Zahlen und Fakten zu Kunststoffen in der Schweiz

  • Pro Kopf und Jahr werden rund 120 kg Kunststoff verbraucht. Weltweit liegt dieser Verbrauch bei rund 35 kg.
  • Der Kunststoffverbrauch wächst mit jährlich rund 3 Prozent im Vergleich mit dem Bruttosozialprodukt überdurchschnittlich stark.
  • Am meisten Kunststoff verbrauchen in der Schweiz und weltweit die Branchen Verpackung (rund 35 Prozent), gefolgt von Bau und Fahrzeugen.
  • Rund zwei Drittel der Kunststoffverpackungen stammen aus Haushaltungen, der Rest aus Industrie und Gewerbe.
  • Der meistgebrauchte Kunststoff ist Polyethylen (PE) mit einem Anteil von rund einem Viertel.
  • Rund 40 Prozent der eingesetzten Kunststoffe werden innerhalb eines Jahres entsorgt (Hauptanteil Verpackungen).
  • Die durchschnittliche Lebensdauer von Kunststoff beträgt rund 12 Jahre. Grund dafür ist vor allem die hohe Verweildauer von Kunststoffen im Bau.
  • Die Menge an Kunststoffen, die in Gütern, Geräten, Fahrzeugen und Bauten in Gebrauch ist, umfasst rund 10 Millionen Tonnen.
  • Stoffliches Kunststoff-Recycling spart pro Kilogramm rund 2,5 Kilogramm CO2 ein.
  • Die Kunststoffproduktion verursacht weltweit rund 7 Prozent des Ölverbrauchs (Tendenz steigend).

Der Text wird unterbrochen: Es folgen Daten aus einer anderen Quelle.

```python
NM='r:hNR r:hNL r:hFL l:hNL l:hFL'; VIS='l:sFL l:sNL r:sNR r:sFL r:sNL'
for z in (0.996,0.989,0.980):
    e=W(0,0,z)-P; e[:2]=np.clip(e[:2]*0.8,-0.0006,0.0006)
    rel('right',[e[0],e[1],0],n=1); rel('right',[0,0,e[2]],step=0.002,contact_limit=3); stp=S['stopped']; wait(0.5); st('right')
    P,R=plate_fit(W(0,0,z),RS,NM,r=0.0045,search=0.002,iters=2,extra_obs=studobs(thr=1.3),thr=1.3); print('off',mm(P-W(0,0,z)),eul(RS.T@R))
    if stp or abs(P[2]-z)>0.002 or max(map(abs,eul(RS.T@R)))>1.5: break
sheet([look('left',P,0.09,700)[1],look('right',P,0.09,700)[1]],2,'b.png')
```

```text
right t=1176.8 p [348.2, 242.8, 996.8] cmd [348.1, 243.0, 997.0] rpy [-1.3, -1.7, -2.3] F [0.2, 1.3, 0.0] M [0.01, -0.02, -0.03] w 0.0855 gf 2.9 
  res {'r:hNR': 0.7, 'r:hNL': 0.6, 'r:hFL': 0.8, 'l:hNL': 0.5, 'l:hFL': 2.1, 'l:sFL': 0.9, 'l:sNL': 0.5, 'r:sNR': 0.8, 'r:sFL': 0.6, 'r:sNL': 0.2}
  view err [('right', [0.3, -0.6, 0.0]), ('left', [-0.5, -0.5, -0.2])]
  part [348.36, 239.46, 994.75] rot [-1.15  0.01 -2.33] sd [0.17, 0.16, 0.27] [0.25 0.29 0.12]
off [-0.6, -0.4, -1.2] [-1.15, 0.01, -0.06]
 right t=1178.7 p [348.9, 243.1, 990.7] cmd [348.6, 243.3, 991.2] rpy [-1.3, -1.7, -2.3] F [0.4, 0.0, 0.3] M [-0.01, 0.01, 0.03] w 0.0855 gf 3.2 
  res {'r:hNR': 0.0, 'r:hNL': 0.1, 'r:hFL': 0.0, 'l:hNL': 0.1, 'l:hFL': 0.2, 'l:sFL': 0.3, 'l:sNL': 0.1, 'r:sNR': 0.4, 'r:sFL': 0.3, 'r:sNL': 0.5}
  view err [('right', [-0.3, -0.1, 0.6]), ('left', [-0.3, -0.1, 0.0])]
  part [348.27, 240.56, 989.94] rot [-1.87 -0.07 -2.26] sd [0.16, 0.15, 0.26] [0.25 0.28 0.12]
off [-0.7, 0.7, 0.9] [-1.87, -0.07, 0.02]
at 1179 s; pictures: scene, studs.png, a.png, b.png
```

Raymond Schelker, Chemiker und Umweltingenieur, arbeitete bis zur Gründung seiner eigenen Umweltberatung als Umweltschutzbeauftragter am Universitätsspital Basel. Seit 2011 ist er alleiniger Gesellschafter der REDILO GmbH (gegründet 2002), mit Sitz in Basel, die sich für die Fragen des Kunststoffrecyclings spezialisiert hat und im Bereich Aufbau, Optimierung und Betreiben von Recycling-Systemen tätig ist. Zusätzlich engagiert sich Raymond Schelker in der ISWA-CH (International Solid Waste Association) und im Forum „Abfallverminderung und Recycling“.